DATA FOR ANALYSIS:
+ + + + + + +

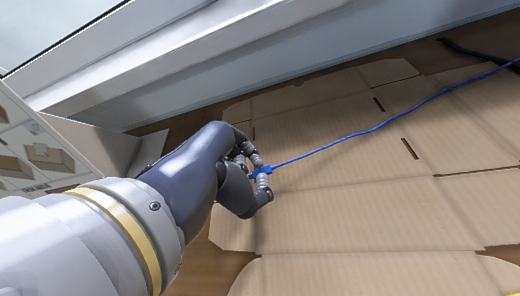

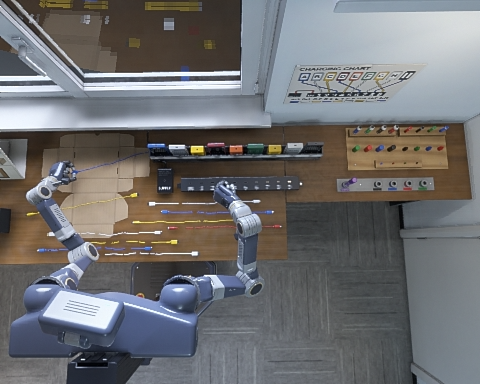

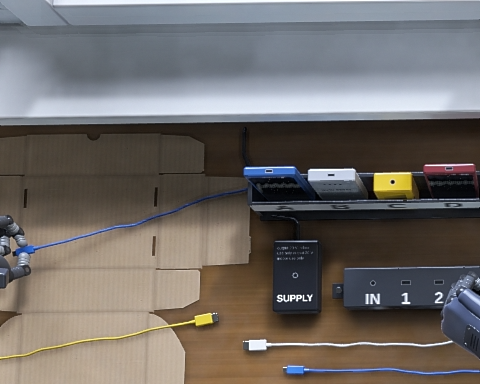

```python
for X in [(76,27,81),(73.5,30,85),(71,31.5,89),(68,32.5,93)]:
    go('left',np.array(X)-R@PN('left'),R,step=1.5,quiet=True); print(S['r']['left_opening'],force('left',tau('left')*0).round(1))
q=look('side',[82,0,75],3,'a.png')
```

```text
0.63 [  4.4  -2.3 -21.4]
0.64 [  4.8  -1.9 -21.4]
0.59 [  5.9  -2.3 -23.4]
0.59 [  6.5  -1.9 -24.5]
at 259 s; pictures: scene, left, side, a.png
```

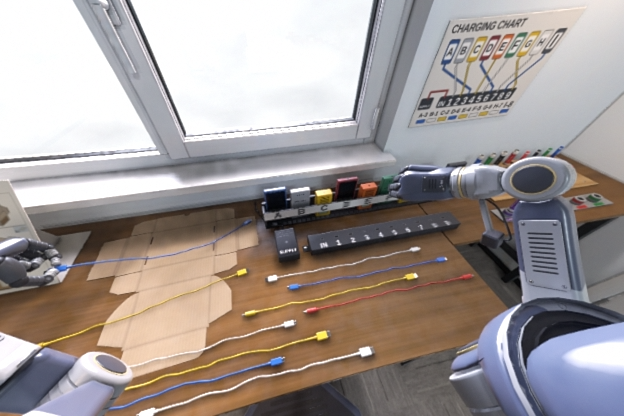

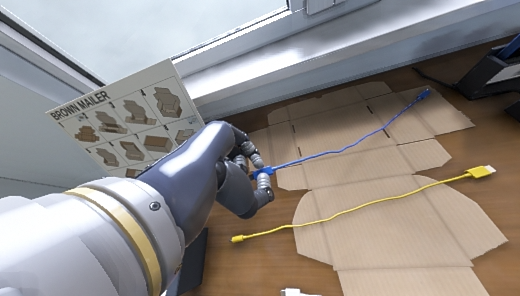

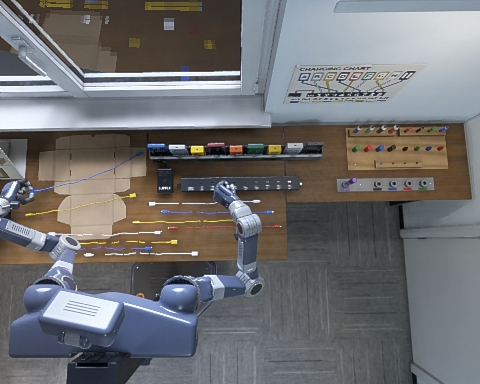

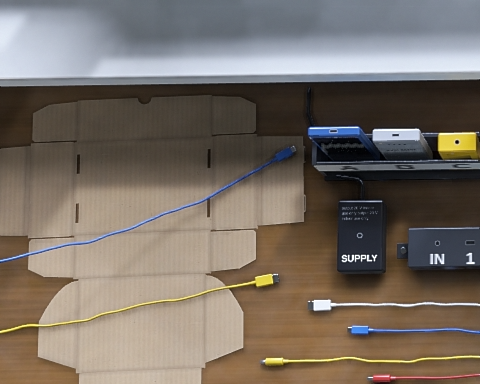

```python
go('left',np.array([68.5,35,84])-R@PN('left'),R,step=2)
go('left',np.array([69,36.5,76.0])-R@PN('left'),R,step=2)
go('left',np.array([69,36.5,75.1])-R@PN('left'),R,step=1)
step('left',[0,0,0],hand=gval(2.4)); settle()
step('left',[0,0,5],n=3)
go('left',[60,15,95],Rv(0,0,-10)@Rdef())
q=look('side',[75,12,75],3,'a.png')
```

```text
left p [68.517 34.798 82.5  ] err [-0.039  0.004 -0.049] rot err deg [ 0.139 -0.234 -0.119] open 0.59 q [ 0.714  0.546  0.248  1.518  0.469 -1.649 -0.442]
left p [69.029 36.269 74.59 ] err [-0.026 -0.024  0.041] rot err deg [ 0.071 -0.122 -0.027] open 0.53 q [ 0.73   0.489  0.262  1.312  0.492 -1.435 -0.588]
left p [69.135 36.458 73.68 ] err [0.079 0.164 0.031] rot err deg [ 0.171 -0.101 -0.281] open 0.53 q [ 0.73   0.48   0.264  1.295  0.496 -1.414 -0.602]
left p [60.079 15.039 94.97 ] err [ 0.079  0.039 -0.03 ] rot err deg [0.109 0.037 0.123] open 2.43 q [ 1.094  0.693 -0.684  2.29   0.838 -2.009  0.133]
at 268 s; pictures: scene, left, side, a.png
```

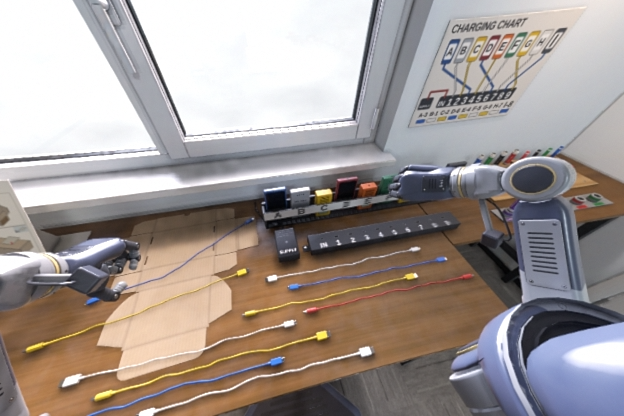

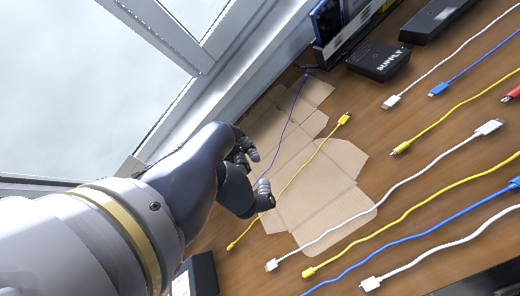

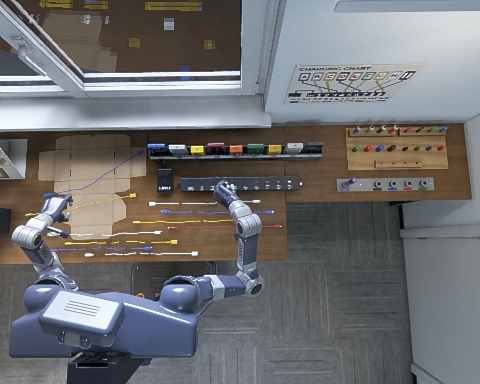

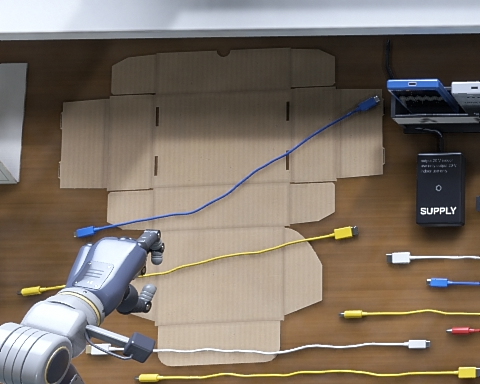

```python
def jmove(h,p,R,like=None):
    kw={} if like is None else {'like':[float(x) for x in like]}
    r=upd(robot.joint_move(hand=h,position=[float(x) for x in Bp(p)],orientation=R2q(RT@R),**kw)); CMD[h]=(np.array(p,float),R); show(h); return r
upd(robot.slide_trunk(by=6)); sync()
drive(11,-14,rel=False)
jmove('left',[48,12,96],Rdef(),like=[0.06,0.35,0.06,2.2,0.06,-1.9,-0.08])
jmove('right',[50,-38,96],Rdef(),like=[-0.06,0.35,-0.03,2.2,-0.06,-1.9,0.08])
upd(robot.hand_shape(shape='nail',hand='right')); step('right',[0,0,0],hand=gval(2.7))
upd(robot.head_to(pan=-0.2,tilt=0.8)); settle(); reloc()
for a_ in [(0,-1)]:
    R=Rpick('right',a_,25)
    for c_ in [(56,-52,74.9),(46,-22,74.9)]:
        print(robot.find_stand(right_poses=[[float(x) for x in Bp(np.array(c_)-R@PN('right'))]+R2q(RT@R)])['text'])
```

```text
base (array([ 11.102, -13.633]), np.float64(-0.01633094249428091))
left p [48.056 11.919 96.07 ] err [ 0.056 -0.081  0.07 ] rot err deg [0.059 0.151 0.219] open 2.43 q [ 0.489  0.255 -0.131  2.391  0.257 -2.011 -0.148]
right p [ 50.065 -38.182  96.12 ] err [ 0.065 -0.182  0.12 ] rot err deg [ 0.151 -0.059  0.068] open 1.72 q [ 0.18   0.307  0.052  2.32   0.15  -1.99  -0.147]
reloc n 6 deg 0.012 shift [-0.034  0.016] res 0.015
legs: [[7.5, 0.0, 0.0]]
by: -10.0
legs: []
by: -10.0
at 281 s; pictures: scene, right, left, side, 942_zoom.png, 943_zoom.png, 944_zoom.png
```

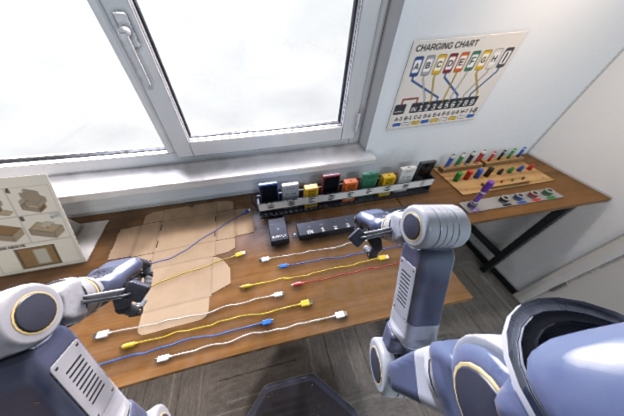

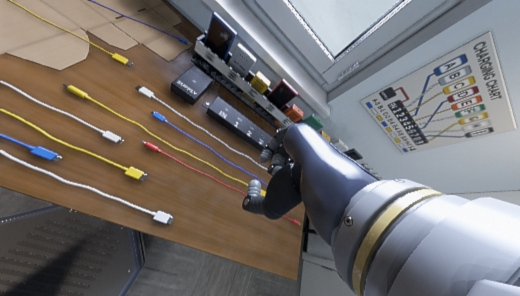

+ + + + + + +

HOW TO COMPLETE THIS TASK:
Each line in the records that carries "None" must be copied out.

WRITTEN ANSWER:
def jmove(h,p,R,like=None):
    kw={} if like is None else {'like':[float(x) for x in like]}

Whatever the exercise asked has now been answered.